Closed HitmanInWis closed 13 years ago
This is as expected. In the same manner as mockito, "Last stubbing is more important - when you stubbed the same method with the same (or overlapping) matchers many times".
This is actually very useful, as it allows you to stub with overlapping matchers to return certain values for specific arguments, and fall back to a more general return value for everything else.
To achieve what you want, you can pass an array to the stubbing methods with multiple values to return in order, or chain the calls.
Oh, there was an issue with last stubbing (#3), which is fixed in HEAD. I suggest using that (I will do a new release soon).
Thanks Chris. The patch from #3 did indeed fix this issue.

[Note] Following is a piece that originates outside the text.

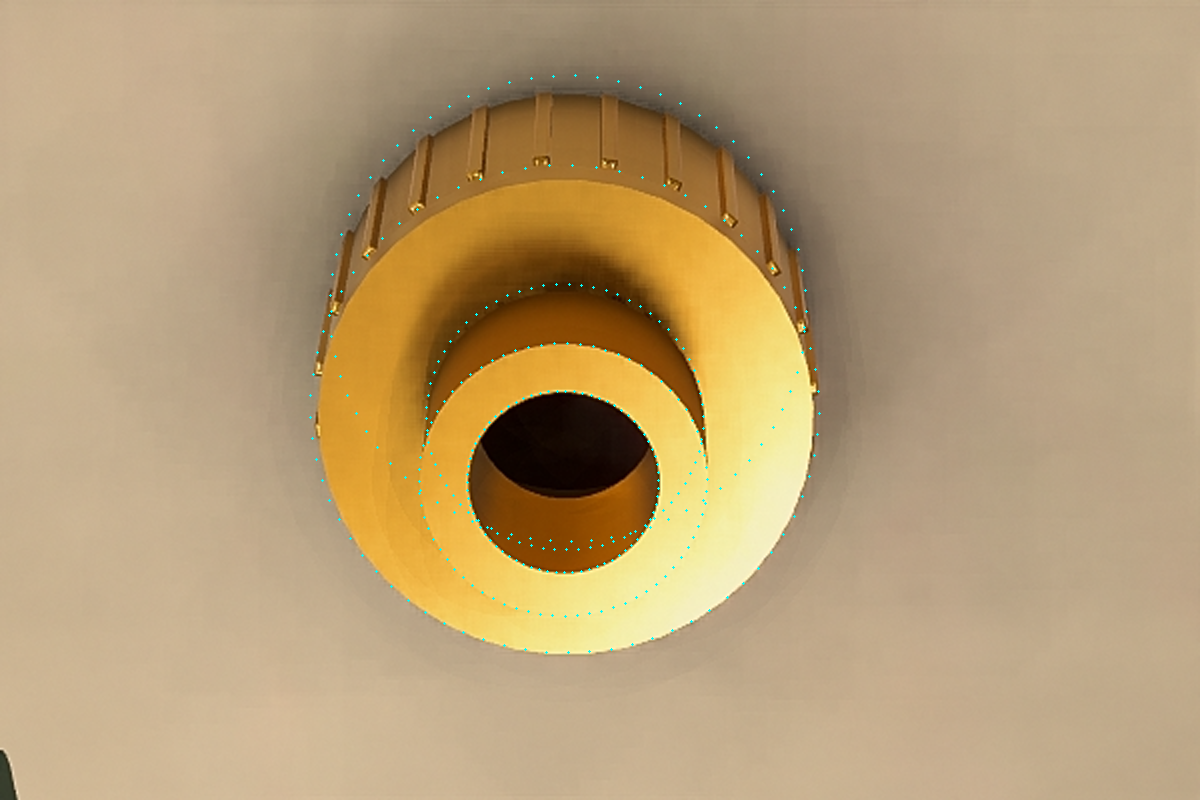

To be clear, it's usually better to setup all your stubs before invoking the methods, rather than interleaving as in your example. But I'm glad this now works as you'd like!
I tried chaining the return as such:
when(func)().thenReturn("a").thenReturn("b");
but I get an error indicating that the return value from thenReturn("a") is undefined.
I also tried
when(func)().thenReturn(["a", "b"]);
but then my return value was an array of both values instead of the first value on the first call, and the second value on the second call.
Is there documentation on how I should be doing this correctly?
I'm sorry, I wasn't clear - I should have said to pass multiple arguments to thenReturn (or then, or thenThrow), not an actual array. E.g. exactly what you have without the square brackets.
Also, I noticed a small issue with the chaining off thenReturn, which is now fixed in HEAD.
Excellent, thanks for the explanations!
If I stub the same mock function twice, I only ever receive the value from the initial stub.
Both alerts show "a", whereas I expected the first to show "a" and the second to show "b". I know the argument could be made that this should be two separate unit tests (i.e. two separate mock functions), but sometimes it's nice to be able to check a few similar conditions in the same function.